Goldman Sachs Group Inc. swung to a fiscal fourth-quarter net loss on slumping results at its equities business, the banking giant's first quarterly loss since going public a decade ago.

The investment banking landscape has changed dramatically since Goldman reported its last results. Goldman and rival investment bank Morgan Stanley are now the only major independent U.S. brokerages left after the economic downturn and a series of bad investments forced their other competitors to bankruptcy or into the arms of rivals.

Goldman and Morgan have become bank holding companies, providing them with access to the federal government's $700 billion rescue plan, allowing them to borrow at the Federal Reserve's discount window and making it easier to get stable sources of funding.

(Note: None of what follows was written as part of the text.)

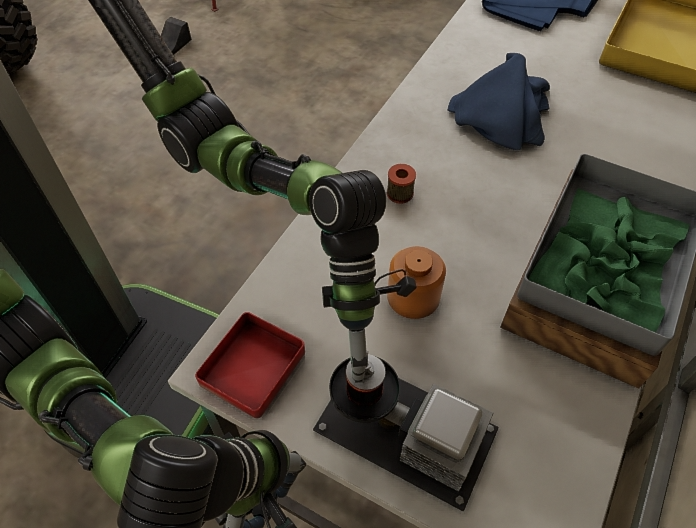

Goldman Sachs' shares were recently up 5.1% at $69.81 in premarket trading.

But even that financing can't mask the woes from this quarter, as the company saw its revenue turn negative amid declines in values "across virtually every asset class," according to Chief Executive Lloyd Blankfein.

For the period ended Nov. 30, Goldman reported a net loss of $2.12 billion, or $4.97 a share, compared with net income of $3.22 billion, or $7.01 a share, a year earlier.

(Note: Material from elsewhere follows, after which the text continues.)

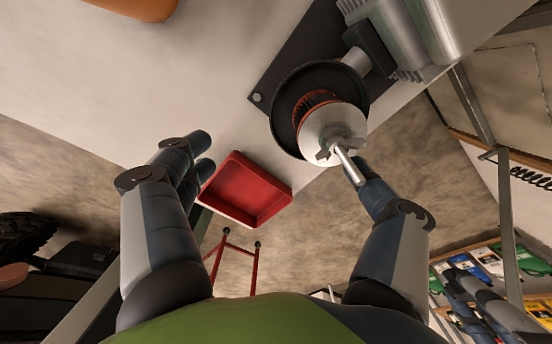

Net revenue was negative $1.58 billion, compared with positive $10.74 billion a year earlier.

Analysts polled by Thomson Reuters expected a loss of $3.73 a share on revenue of $932 million.

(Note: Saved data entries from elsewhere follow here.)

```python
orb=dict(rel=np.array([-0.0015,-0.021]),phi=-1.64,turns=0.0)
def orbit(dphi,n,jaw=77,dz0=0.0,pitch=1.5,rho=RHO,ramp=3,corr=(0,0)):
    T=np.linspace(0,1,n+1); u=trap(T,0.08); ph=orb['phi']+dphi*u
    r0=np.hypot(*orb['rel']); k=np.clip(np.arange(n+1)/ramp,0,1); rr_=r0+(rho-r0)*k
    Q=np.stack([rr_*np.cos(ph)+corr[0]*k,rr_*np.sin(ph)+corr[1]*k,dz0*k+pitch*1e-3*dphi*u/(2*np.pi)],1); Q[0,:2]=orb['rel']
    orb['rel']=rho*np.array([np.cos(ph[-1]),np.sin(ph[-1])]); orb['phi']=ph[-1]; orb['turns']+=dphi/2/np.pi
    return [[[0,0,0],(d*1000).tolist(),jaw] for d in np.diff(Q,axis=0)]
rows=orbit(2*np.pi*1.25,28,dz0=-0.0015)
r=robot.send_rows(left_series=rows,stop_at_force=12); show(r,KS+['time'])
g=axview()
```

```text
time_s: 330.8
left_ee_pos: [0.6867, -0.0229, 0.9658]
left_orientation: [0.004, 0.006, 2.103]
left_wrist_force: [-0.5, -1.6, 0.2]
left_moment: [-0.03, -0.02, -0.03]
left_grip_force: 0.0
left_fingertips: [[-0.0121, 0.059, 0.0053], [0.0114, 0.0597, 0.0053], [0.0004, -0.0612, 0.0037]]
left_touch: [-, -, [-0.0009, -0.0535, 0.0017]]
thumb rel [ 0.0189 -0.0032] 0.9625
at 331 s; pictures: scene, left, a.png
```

"While our quarterly performance obviously didn't meet our expectations, Goldman Sachs remained profitable during one of the most challenging years in our industry's history," Blankfein said.

Analysts had said they expected a big chunk of the government bailout money that large banks received to go toward fourth-quarter write-downs and loss provisions. Goldman Sachs received $10 billion from the government's Troubled Asset Relief Program.

Investment-banking revenue slid 48% as financial-advisory revenue dropped 54% amid a decline in industry-wide completed mergers and acquisitions. Goldman said its investment banking transaction backlog fell during the quarter and ended the year "significantly lower" than at the end of 2007.

Revenue plunged to negative $4.36 billion at Goldman's trading and principal investments business, from revenue of $6.93 billion a year earlier. Equities revenue gained 2% as losses in principal strategies failed to offset higher revenue from derivatives.

Meanwhile, the principal investments group recorded a net loss amid losses from corporate and real-estate investments.

The asset-management and securities-services division, which includes lending and other services to hedge funds, posted a 5% drop in revenue as profits fell 19% due to lower fees amid market depreciation and outflows in assets.

Until recently, Goldman had been known as having a magic touch after a correct bet that subprime mortgages would crater and its nimble avoidance of other messes. But Goldman also is facing danger from its heavy exposure to the equity markets, which have fallen roughly one-third this year, and its "book" of so-called distressed investments, which includes investments in everything from troubled auto loans in Thailand to struggling golf courses in Japan.

Goldman Sachs Group said it will cut about 3,250 jobs, or 10% of its work force, to save on costs. Goldman Sachs cut its Dubai-based work force earlier this month in line with the 10% global reduction in staff.

Morgan Stanley, on the other hand, did embarrass itself with some of its mortgage bets last year but had managed to soothe investors since then, as it scaled back on risky exposures. Morgan Stanley is set to report its quarterly results Wednesday.